Country-level population size effects:
- Germany, UK, France: Reference 2060 populations ≈ Germany 83M, UK 74M, France 72M. Under Europe+ (more Other Europe/Turkey origins), Germany rises to ~87M, widening its lead (~20M more than UK/France). Under SSA+, Germany ~82M, UK ~76M, France ~74M, narrowing inter-country gaps because SSA migrants are less likely to settle in Germany than in UK/France.
- Smaller/low-immigration countries: Europe+ substantially mitigates decline—e.g., reduces projected population loss by up to ~50% in Latvia, Czechia, and Croatia, and stabilizes Estonia—since migrants from “Other Europe” disproportionately choose these destinations.
Dependency ratios at country level:
- Despite sometimes sizable population size differences by scenario, ADR, LFDR, and PWLFDR in 2060 are very similar across scenarios in Germany, UK, France, and in traditionally low-immigration countries (e.g., Latvia, Czechia, Estonia, Croatia). PWLFDR—most sensitive to structural change—shows only moderate increases or near-stagnation across scenarios.
Overall conclusion from results: Even large, systematic shifts in immigrants’ origin composition have minor impacts on ageing and labor-force-based dependency ratios; effects on population size are more about spatial redistribution across countries rather than changes in age or economic dependency structures.
Discussion
The limited impact of origin shifts on dependency ratios arises from several mechanisms.
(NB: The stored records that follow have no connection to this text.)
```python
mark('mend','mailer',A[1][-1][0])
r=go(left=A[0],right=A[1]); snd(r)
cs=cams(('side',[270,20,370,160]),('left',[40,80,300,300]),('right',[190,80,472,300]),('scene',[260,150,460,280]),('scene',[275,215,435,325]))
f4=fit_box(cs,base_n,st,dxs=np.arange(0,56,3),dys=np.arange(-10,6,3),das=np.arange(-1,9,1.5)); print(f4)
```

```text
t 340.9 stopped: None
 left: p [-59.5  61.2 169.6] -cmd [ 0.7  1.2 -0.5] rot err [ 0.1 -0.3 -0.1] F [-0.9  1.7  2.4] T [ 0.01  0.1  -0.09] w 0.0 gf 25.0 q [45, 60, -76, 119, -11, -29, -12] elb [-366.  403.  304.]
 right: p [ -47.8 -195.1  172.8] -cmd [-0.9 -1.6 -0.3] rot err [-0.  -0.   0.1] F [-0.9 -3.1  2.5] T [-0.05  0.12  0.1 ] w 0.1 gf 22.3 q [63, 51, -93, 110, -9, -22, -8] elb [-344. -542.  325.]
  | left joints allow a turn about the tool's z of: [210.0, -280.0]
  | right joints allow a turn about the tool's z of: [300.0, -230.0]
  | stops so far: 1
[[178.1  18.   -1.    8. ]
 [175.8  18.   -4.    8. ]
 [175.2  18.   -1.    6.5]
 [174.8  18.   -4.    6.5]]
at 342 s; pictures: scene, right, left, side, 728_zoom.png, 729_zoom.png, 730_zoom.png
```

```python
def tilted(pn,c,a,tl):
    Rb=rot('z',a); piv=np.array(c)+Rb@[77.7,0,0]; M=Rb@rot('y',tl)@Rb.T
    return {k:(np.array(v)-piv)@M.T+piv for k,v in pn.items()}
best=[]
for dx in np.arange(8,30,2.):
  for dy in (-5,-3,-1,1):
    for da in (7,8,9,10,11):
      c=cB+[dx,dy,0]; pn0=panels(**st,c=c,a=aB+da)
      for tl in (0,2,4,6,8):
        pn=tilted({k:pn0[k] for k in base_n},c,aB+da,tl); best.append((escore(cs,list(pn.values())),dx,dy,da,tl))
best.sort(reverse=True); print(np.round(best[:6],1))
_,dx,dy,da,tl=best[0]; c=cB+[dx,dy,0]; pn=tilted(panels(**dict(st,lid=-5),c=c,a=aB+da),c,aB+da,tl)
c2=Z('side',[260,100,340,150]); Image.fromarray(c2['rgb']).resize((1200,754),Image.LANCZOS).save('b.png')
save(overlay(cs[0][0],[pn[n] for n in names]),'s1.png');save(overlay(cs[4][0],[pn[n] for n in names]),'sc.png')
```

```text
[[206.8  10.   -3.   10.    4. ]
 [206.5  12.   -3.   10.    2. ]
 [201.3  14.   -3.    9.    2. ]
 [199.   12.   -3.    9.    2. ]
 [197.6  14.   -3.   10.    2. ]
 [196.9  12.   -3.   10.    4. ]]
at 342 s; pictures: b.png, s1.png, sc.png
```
First, immigrants’ age advantage and higher initial fertility (for some origins) diminish over time due to ageing and convergence toward native fertility; arrivals in childhood show rapid assimilation in fertility behavior. Second, origin-specific labor market integration differences narrow with duration of stay, especially for men; groups with lower participation never reach a share large enough to substantially depress national participation rates. Third, educational attainment differences by origin affect LFDR and PWLFDR in opposite directions: higher inflows can modestly improve age structure but may slightly reduce average productivity-weighted labor supply if arriving groups are less educated, largely offsetting gains. The findings align with broader evidence that migration has limited impact on aggregate age structures and macroeconomic indicators such as wages and GDP per capita. Policy implications include that the education and labor market integration of immigrants matter more for productivity-weighted dependency than origin composition per se. Removing administrative barriers to labor market access and improving integration policies, especially for women and groups facing structural obstacles, can enhance outcomes. While origin shifts have modest demographic-economic effects, they can meaningfully alter the spatial distribution of population across European countries, with implications for planning and regional policy.
Conclusion
This study is the first to explicitly integrate place of birth as a source of heterogeneity in European population and labor force microsimulations to test sensitivity of outcomes to major shifts in immigrants’ regions of origin. Across scenarios to 2060, origin shifts modestly affect population size at the European level and can reallocate population across countries, but they only marginally influence age structure and leave LFDR and PWLFDR largely unchanged. The main contribution is demonstrating that composition by origin, holding total inflows constant, does not materially alter Europe’s projected ageing or labor-force-based dependency. Future research should: (i) explore scenarios varying immigrants’ educational and skill composition and integration trajectories, (ii) assess policy changes that affect labor market access of newcomer groups, (iii) incorporate uncertainty in destination matrices and network evolution, and (iv) extend analysis to persistent characteristics (e.g., language, religion, ethnicity) and subnational spatial dynamics.
Limitations
Key limitations include: (1) Strong uncertainty around future migration volumes and origin–destination patterns; destination matrix held constant to reflect network persistence, potentially understating future shifts. (2) Assumption of stable immigrant characteristics and integration dynamics over time; real-world policies and economic conditions may alter participation and educational profiles. (3) Data constraints limited origin disaggregation to eight broad regions for non-modeled countries/regions. (4) Focus on selected demographic-economic outcomes (population size, ADR, LFDR, PWLFDR); other persistent dimensions (e.g., language, religion, ethnicity) and subnational heterogeneity are not modeled here. (5) Small between-scenario differences could be eclipsed by plausible changes in other components (fertility, mortality, total immigration levels).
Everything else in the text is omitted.